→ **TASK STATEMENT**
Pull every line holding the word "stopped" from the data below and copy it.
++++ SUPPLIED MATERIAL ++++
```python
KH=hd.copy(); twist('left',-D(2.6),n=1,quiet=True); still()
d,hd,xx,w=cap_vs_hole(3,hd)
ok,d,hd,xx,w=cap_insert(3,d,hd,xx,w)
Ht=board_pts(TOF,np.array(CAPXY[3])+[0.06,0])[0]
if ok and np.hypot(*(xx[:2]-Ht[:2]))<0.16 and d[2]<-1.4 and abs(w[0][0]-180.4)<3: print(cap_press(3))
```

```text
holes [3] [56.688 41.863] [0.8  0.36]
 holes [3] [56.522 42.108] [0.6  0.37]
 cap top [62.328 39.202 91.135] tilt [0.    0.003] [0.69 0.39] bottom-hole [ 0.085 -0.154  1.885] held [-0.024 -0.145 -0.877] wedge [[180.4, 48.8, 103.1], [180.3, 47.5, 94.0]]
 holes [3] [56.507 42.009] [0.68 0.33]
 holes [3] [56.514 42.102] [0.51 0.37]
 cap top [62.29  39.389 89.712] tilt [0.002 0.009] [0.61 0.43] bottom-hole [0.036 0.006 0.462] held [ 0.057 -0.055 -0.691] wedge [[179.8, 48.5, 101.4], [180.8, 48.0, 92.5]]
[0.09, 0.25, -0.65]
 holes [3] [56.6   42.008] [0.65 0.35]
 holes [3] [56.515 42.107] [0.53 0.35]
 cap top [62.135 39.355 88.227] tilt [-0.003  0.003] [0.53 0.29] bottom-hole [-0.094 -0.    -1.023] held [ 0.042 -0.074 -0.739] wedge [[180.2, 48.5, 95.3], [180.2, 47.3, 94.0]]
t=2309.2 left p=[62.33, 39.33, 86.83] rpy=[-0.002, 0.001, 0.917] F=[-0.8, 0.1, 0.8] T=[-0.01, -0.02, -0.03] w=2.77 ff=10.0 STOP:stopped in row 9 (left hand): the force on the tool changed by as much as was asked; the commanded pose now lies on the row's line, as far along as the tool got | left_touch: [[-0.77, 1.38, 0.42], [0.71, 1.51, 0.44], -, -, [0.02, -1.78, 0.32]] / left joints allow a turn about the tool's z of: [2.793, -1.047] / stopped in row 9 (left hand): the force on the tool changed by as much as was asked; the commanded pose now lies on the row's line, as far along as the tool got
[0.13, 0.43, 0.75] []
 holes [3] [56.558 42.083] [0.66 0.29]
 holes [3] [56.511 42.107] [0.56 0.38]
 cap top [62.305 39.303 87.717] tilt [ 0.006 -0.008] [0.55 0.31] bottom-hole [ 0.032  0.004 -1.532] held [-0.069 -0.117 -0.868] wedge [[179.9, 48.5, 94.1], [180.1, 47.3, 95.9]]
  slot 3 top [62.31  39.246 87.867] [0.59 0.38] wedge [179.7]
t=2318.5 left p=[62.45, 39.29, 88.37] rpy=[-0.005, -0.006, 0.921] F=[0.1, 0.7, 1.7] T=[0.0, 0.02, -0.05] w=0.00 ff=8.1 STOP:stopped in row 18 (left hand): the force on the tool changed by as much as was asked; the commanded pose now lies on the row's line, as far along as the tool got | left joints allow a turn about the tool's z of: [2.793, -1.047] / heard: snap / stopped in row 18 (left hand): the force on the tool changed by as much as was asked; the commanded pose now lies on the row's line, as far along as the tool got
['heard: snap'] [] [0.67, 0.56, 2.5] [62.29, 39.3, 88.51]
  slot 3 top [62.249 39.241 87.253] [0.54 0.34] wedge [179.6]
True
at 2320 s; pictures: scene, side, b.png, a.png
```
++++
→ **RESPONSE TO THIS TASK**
t=2309.2 left p=[62.33, 39.33, 86.83] rpy=[-0.002, 0.001, 0.917] F=[-0.8, 0.1, 0.8] T=[-0.01, -0.02, -0.03] w=2.77 ff=10.0 STOP:stopped in row 9 (left hand): the force on the tool changed by as much as was asked; the commanded pose now lies on the row's line, as far along as the tool got | left_touch: [[-0.77, 1.38, 0.42], [0.71, 1.51, 0.44], -, -, [0.02, -1.78, 0.32]] / left joints allow a turn about the tool's z of: [2.793, -1.047] / stopped in row 9 (left hand): the force on the tool changed by as much as was asked; the commanded pose now lies on the row's line, as far along as the tool got
t=2318.5 left p=[62.45, 39.29, 88.37] rpy=[-0.005, -0.006, 0.921] F=[0.1, 0.7, 1.7] T=[0.0, 0.02, -0.05] w=0.00 ff=8.1 STOP:stopped in row 18 (left hand): the force on the tool changed by as much as was asked; the commanded pose now lies on the row's line, as far along as the tool got | left joints allow a turn about the tool's z of: [2.793, -1.047] / heard: snap / stopped in row 18 (left hand): the force on the tool changed by as much as was asked; the commanded pose now lies on the row's line, as far along as the tool got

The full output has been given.